My own teen years were lonely, both romantically and sexually. I discovered my orientation gradually, through experience, and lived (and live) in an area that is very conservative, where practically nobody who is gay is out as gay, myself included. I tended to believe that there was something wrong with me. Sometimes I found fronts to avoid scaring my parents, like fake-dating the one gay guy I knew of as cover so I'd pass as straight. Masturbation? I used my imagination. So that's where I'm coming from.

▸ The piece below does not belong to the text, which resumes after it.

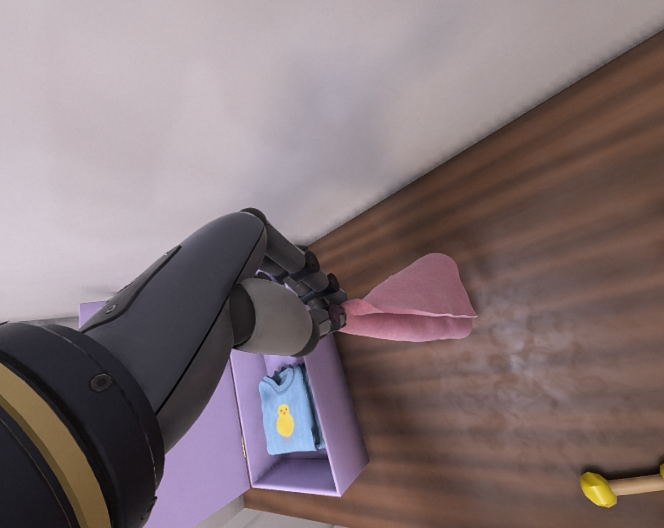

Anyway, I was asked specifically "how you feel pornography has affected people's views on women". Personally, I feel that stories like this and this illustrate where the potential lies. More commonly, I think the fact that a recent survey found that 53% of male teenagers and 39% of female teens believed that the typical material in online pornography was "realistic" shows that it is affecting what kind of sexual relationships men and women have more and more often, starting at a young age. I mean basically I think what men learn from digesting the kind of material that is readily available today is a sense of not just entitlement, but obligation to always be sexually dominant, perhaps to the point of abuse, and what women learn is that we're supposed to feign enjoyment of pain and suffering and never think of getting off ourselves. I think it may also be worth taking in that many of those "rough" videos one can find online are not faked. Many of those are recordings of actual rape, to judge by the testimonies of women who survive them.

I guess if you feel that you cannot successfully masturbate without aid, then the route I would most recommend might be something like what Farsala suggested on page 3. But also bear in mind that what Contestgamer said shortly thereafter has some key truth to it: one should not kid themselves; there is no "respectful" form of pornography (real or animated). There are no such things as legitimate amateur sites that I'm aware of (they're all paid actors too). "Lesbian" porn is also clearly made with a male target audience in mind, to judge by the fact that 100% of them are the perfectly "femme" kind that men prefer to look at and tend to act more like men would act. But I will say that it's no coincidence that the most common porn-related search term even among heterosexual women is "lesbian". That's because so-called lesbian porn is the only kind out there that focuses on clitoral stimulation instead of penile stimulation.

The most important thing though is simply that one realize that pornography isn't realistic in its conveyance of what pleases people (especially women) in real life. Very few women enjoy things like anal sex or delivering oral sex or being hit in any form of fashion, for example (and I would question the self-esteem of those who purport to, for that matter), and the women who pretend to in online porn videos themselves are rarely exceptions to these rules. Simply realizing that is the most important thing really, I believe.